Чечилия поняла, насколько полезной может быть в эту минуту ее помощь, и, хотя у нее было другое на уме, не заколебалась подать знак о своем присутствии, проведя пальцами по клавишам пианино.

— Кто там? — крикнул Маурицио, выглядывая в дверь с сюртуком в руке. — А, это вы, Чечилия?

— Это я.

— И… вы пришли на урок?

— Нет, синьор.

— Тем лучше, потому что сегодня утром, признаться, мне нужно выйти; и…

— Я вижу, что вы собираетесь выйти, и рада, что поспела вовремя, чтобы… Посмотрите, синьор Маурицио, у вас с этого сюртука отскочила пуговица.

— Да, именно ее я и разглядывал.

— Дайте-ка сюда, я ее вам пришью, — сказала Чечилия, доставая игольник из кармашка передника.

— Спасибо, Чечилия, вы сделаете мне большое одолжение, и я вам очень обязан.
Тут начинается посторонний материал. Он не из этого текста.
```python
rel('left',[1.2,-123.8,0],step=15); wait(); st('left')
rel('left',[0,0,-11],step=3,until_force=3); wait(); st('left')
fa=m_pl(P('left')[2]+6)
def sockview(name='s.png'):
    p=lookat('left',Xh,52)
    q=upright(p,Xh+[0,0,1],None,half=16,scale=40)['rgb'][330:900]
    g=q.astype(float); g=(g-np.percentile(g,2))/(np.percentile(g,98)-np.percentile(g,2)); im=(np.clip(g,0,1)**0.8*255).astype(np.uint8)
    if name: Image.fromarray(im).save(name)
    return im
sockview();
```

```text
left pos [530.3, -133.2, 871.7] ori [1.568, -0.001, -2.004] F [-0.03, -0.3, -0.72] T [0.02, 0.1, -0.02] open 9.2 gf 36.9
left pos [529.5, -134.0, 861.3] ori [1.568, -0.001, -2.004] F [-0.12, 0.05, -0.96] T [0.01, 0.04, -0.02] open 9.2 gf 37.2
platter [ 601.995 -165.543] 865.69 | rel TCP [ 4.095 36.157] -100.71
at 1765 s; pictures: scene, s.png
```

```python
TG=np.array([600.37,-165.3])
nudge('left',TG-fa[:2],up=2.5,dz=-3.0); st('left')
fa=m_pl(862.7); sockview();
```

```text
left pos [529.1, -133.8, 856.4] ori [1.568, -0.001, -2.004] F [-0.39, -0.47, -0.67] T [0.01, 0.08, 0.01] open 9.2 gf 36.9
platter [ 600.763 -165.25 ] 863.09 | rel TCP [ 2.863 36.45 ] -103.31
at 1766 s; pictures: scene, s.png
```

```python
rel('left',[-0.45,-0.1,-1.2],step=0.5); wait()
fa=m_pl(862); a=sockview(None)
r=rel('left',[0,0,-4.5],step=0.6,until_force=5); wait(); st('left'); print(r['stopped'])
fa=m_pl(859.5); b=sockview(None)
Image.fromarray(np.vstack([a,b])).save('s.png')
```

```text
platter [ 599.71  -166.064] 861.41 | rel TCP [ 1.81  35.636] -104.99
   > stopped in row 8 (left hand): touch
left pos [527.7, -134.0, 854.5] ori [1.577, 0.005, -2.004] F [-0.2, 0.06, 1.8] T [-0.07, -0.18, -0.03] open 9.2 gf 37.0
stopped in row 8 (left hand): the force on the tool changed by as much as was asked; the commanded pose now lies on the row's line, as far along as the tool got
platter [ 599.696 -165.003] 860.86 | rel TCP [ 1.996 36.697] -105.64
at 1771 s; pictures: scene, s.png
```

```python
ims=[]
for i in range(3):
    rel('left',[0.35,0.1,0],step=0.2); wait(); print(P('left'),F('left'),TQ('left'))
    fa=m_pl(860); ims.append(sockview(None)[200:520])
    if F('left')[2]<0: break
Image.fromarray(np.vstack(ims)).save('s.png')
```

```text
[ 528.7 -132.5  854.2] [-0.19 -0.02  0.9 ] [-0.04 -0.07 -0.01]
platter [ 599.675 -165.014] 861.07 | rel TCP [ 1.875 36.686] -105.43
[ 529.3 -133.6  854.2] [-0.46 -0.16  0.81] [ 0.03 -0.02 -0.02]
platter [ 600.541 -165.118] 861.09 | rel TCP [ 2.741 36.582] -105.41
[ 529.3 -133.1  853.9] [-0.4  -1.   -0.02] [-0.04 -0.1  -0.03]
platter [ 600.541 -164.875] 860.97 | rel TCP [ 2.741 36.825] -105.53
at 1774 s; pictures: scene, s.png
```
— Не за что. Да где же она у вас?

— Что именно?

— Пуговица… которую пришить.

— Да… я, наверное, потерял ее.

— И что же теперь делать? Тут нужна деревянная душа. Нужно иметь деревянную душу! — повторила девушка со вздохом, на который Маурицио не обратил ровно никакого внимания.

— Но у меня нет деревянных душ.

— Посмотрите, как мы сделаем. Отпорем эту, которая остается под отворотом, и пришьем ее туда, где не хватает.

— Умница, Чечилия. Делайте, как вам угодно, только побыстрее. Уже почти двенадцать, и я жду друга, который должен зайти за мной.

— Вот и готово.

— Спасибо, Чечилия. А когда я вернусь, мы повторим урок.

— Ах, горе мне бедной! — ответила девушка чуть не плача. — Я больше не буду брать у вас уроков… нет!

— Как же так, почему вы больше не придете? — спросил Маурицио, поспешно приближаясь к ней.

— Потому что мой отец больше не хочет меня пускать, говорит, что это нехорошо. Это он так говорит, знаете. А еще ему пришло в голову, что я учусь недостаточно быстро, и он так старался, пока не нашел другого учителя.

— Мне действительно жаль. А вы довольны такой переменой?

— Я — нисколько.

— Отчего же?

— Потому что мне нравилось учиться у вас; невозможно найти другого, кто бы учил так хорошо, нет!

— Вы неправы, Чечилия. Есть учителя, созданные именно для того, чтобы учить, у которых вы сможете научиться гораздо лучше, чем у меня. Ваш отец прав.

— Ах, так вы тоже рады, что я больше не буду сюда приходить?!

— Я этого не говорю, Чечилия; и доказательство тому — вы всегда можете приходить в свободные часы; более того, я смогу помогать вам повторять уроки, которые вам будут давать.

— Но я же вам говорю, что они не хотят, чтобы я поднималась сюда ни за что, никогда!

— Если так, то не поднимайтесь; надо слушаться родителей, даже если в том, чтобы поступить вопреки их воле, не было бы ничего дурного.

Рассудительность Маурицио граничила с безразличием слишком сильно, чтобы Чечилия осталась довольна. Поэтому вместо того, чтобы показаться убежденной этими благими доводами, она разрыдалась, как маленькая девочка. Если бы Маурицио не был занят мыслями о другом, он бы принялся ее успокаивать и, возможно, допытался бы причины, которая причиняла ей такую муку. Но в тот миг присутствие Чечилии вызвало в его памяти другой образ, и, весь погруженный в него, он не обратил ровно никакого внимания на слезы, катившиеся по щекам привратницкой дочки. Та же, со своей стороны, устыдившись того, что зашла слишком далеко, поспешила вытереть глаза краем передника и возобновила прерванный разговор.